Secondly, most clinical tools used to estimate the risk of LRS in prostate cancer are based upon radical prostatectomy series that employed limited lymph node dissection. It has been demonstrated that standard/limited pelvic lymph node dissections may result in false negative rates for pathological involved nodes of over 50 % compared to extended dissections [33]. Nomogram algorithms that have been derived from this data may therefore generate estimates of LNI that are deceptively low.

Thirdly, there is a danger that data entry errors may result in grossly inaccurate estimates of LRS and incorrect clinical decision-making. For example, a misplaced decimal point, or inputting the post-ADT PSA rather than PSA at diagnosis may alter the nomogram estimates considerably. The latter error occurred twice in our study and resulted in artificially low estimates of LRS and incorrect non-treatment of seminal vesicles and pelvic nodes in these patients. Simple safeguards would prevent such errors from occurring, for example, an observer to verify correct data entry and nomogram use.

Fourthly, there are small sub-groups of prostate cancer patients who are not suitable for nomogram-directed adaptation of treatment. Outcomes for PSA-negative tumours for example are not correctly predicted with current nomograms. This group however represents only a very select subset of patients (1 % or less of total prostate cancer cases) who very often present late with metastatic disease that is not suitable for curative treatment [34]. Neuroendocrine carcinoma of the prostate is another group for which standard prognostic tools are similarly unsuitable.
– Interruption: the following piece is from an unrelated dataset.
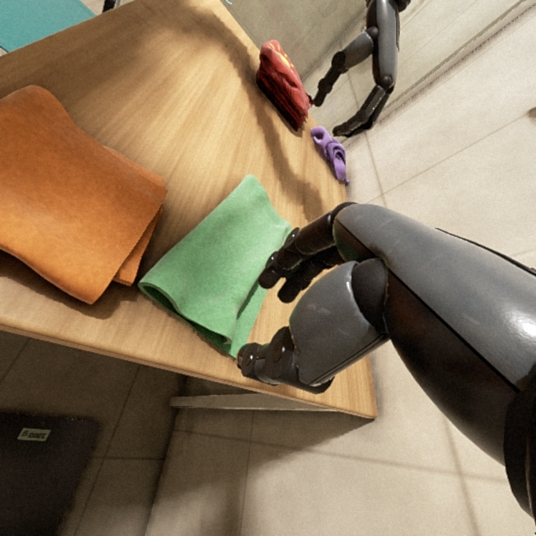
A further lesson from our experience was appreciating the danger in over-complicating treatment. The novel treatment regimen used in this study involves a number of features that increase its complexity compared to standard practice. These include the use of a nomogram to define risk of LRS and adapt target delineation, protocolised generation of multiple target structures to be treated using up to three different dose levels, and a hypofractionated regimen with many unfamiliar dose constraints. Added complexity is liable to increase the likelihood of errors and protocol non-compliance and must be justified with a benefit to clinical outcomes. We identified a number of examples of this, including rotation of the simulation CT images to contour the proximal seminal vesicles along their axes, or the use of multiple, redundant dose constraints for rectum and bladder. Here, excessive and unfamiliar processes are unlikely to improve outcomes and should be simplified. If additional complexity is value-adding, it may be necessary to implement further safeguards such as peer review of contouring and the use of checklists to maximise protocol compliance.
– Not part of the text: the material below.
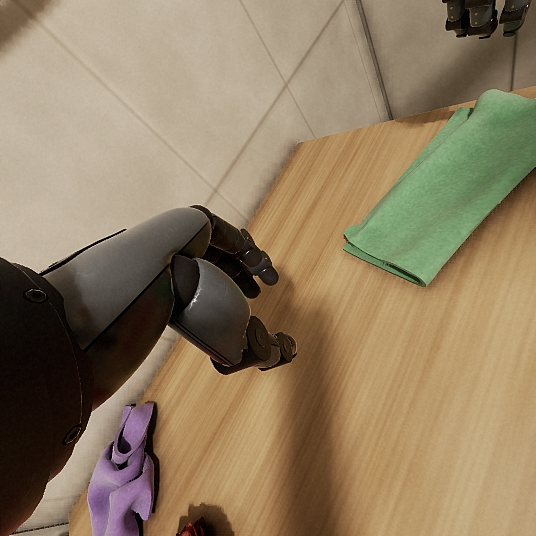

We have demonstrated feasibility and deliverability of a complex risk-adapted treatment for patients with HRPC. Many future directions are being pursued along similar lines. The use of more extreme hypofractionation coupled with pelvic radiotherapy is increasing, for example in the ‘SATURN’ trial, in which stereotactic radiotherapy treatment is administered over 5 fractions to both the prostate and pelvic lymph nodes. A similar protocol used in the earlier ‘FASTR’ trial however resulted in unacceptable levels of late toxicity, suggesting caution in using such an approach [35].

In contrast, emerging imaging modalities such as PSMA PET are likely to detect early metastatic spread with increased sensitivity, which may reduce the number of at-risk patients with negative staging investigations who are therefore candidates for elective loco-regional treatment. If this does eventuate, however, we would then face the question of how to treat this growing group of patients with early loco-regional or oligometastatic disease, an area where there is again a paucity of evidence to guide management. It is likely that the management of prostate cancer will shift further towards a risk-adapted approach as the results of current trials and integration of new imaging into clinical practice continues.

Conclusions

We have demonstrated the feasibility of this novel risk-adapted radiation treatment protocol for HRPC. This study has identified key learning points regarding this approach, including the importance of standardization and updating of risk quantification tools, and the utility of an observer to verify their correct use.